What This Means Alongside Other Trends
This development is particularly significant when viewed alongside two other trends in the eCommerce landscape:
- The rise of AI-driven commerce: AI services, from product recommendations to customer service chatbots to generative content tools, are inherently cross-border digital services. If tariffs are applied to electronic transmissions, AI-powered commerce tools could become more expensive depending on where the provider and merchant are located.
- Increasing data localisation requirements: Several countries are already pushing for data to be stored and processed domestically. Combined with potential digital tariffs, we could see a fragmentation of the global digital commerce infrastructure that has powered eCommerce growth for two decades.
What Should Merchants Do Now?
First, don't panic. This is a slow-moving development. The WTO's non-extension is a permission slip, not a mandate. Countries need to draft legislation, work out enforcement mechanisms, and navigate domestic politics before any tariffs take effect.
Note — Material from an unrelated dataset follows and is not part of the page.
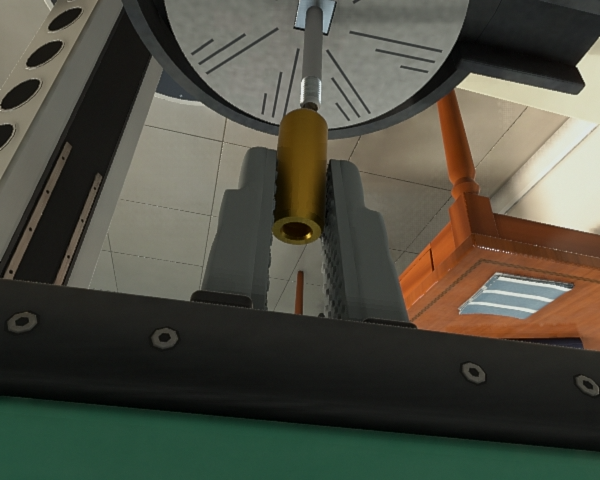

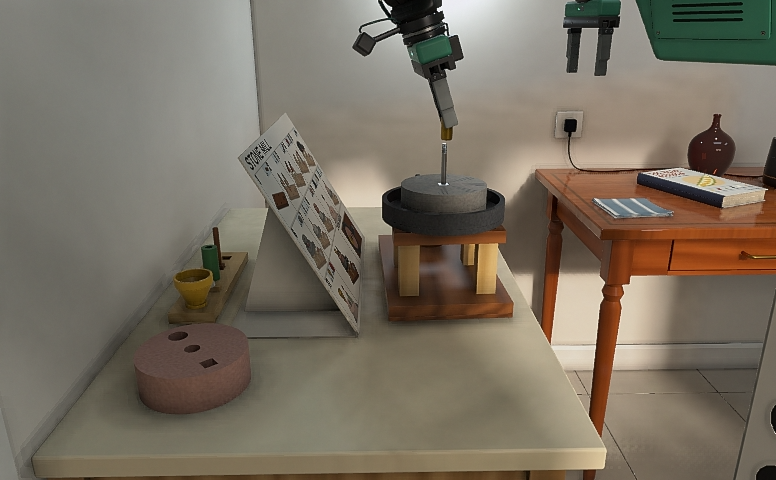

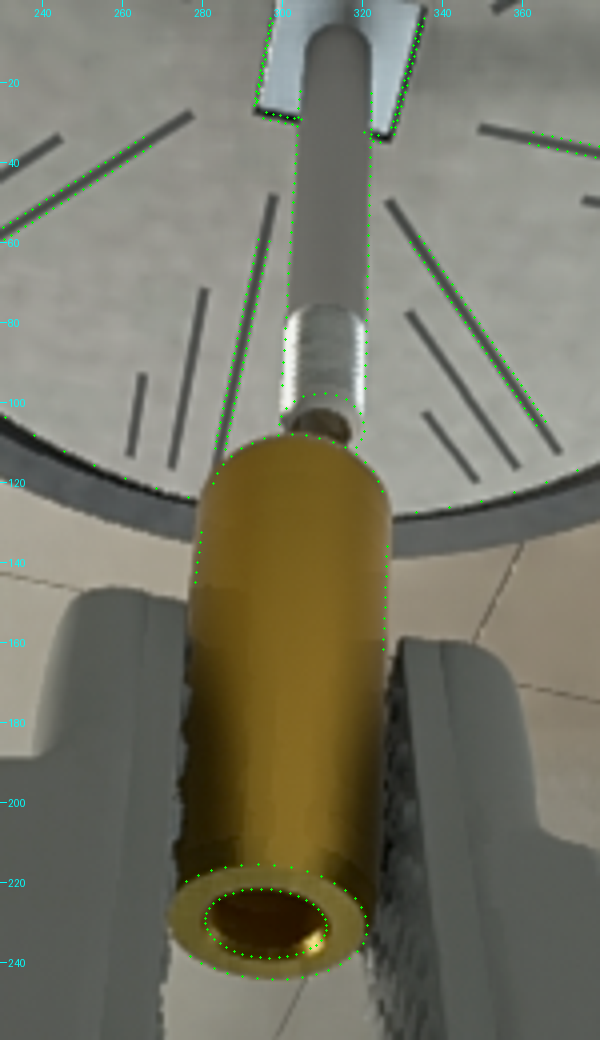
However, prudent planning is warranted:
1. Audit your cross-border digital revenue. Understand exactly what percentage of your digital product sales crosses national borders and into which markets.
2. Map your SaaS dependency chain. Know where your critical tools are headquartered and where they process data. This is good practice regardless of tariff developments.
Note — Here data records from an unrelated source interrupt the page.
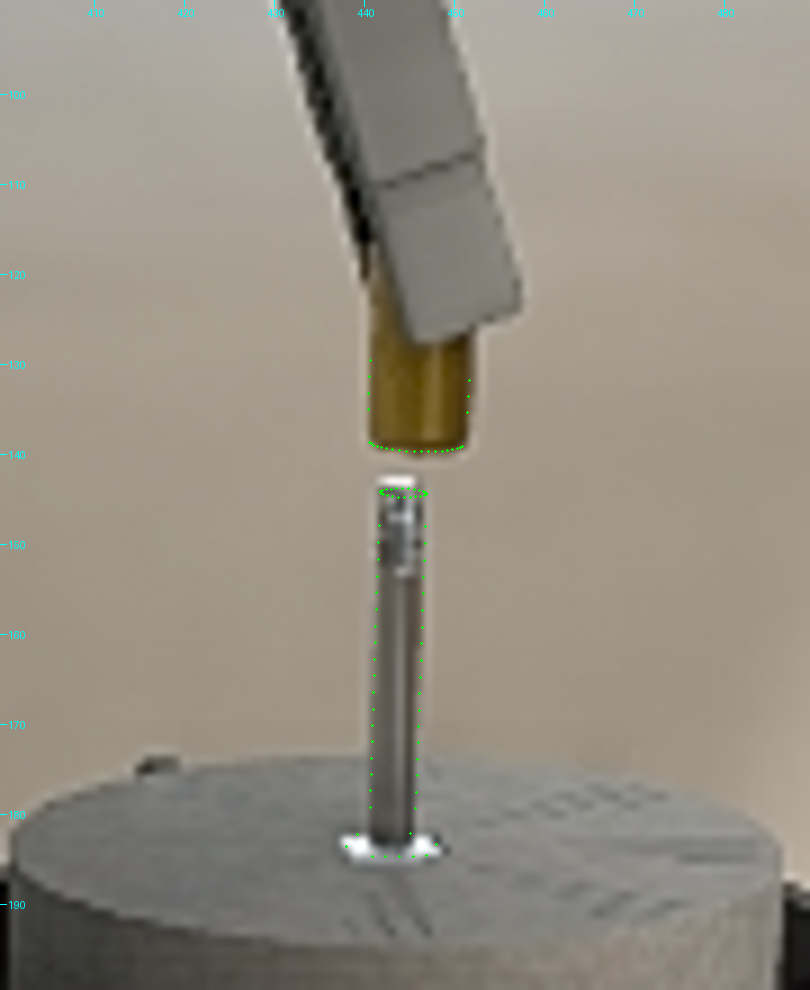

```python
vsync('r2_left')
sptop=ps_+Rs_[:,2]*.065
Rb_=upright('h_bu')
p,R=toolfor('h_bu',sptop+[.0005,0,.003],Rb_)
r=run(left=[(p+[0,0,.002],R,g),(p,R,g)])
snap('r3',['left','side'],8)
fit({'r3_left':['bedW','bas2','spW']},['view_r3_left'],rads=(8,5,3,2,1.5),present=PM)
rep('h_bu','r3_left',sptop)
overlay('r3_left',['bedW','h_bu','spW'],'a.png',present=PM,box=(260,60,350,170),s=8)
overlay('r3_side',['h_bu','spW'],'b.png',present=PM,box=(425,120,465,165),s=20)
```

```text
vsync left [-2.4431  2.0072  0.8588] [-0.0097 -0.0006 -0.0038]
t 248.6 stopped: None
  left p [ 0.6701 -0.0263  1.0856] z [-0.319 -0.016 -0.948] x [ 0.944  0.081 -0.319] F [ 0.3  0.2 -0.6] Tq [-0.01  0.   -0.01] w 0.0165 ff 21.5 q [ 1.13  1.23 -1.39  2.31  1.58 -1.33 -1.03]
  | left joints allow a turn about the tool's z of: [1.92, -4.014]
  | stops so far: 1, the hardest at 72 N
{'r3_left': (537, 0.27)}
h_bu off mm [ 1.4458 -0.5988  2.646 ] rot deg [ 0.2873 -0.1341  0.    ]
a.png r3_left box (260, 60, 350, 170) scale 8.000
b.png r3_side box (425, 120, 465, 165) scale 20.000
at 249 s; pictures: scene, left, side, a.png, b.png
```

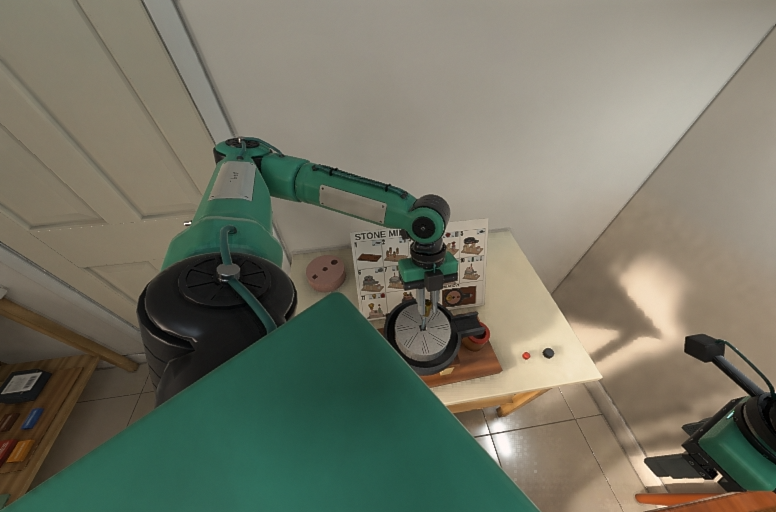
3. Watch key markets. India, Indonesia, and South Africa are among the countries most likely to move first. If you have significant customer bases in these regions, monitor legislative developments closely.
4. Build pricing flexibility. If you sell digital products internationally, ensure your pricing infrastructure can accommodate per-market adjustments if tariffs require it.
5. Engage your industry associations. This is a policy issue where collective advocacy matters. Trade groups and chambers of commerce will be crucial in shaping how, and whether, individual countries implement digital tariffs.
The Bigger Picture
The WTO moratorium's lapse is a symptom of a broader shift: the internet's "borderless" era is gradually giving way to one where national boundaries reassert themselves in digital commerce. From GDPR to digital services taxes to data localisation, the trend line is clear.
For eCommerce merchants, the strategic imperative is resilience. Build businesses that can adapt to an increasingly fragmented regulatory landscape. The merchants who thrive in the next decade will be those who treat regulatory adaptability as a core competency, not an afterthought.
The duty-free internet was never guaranteed to last forever. It just felt that way.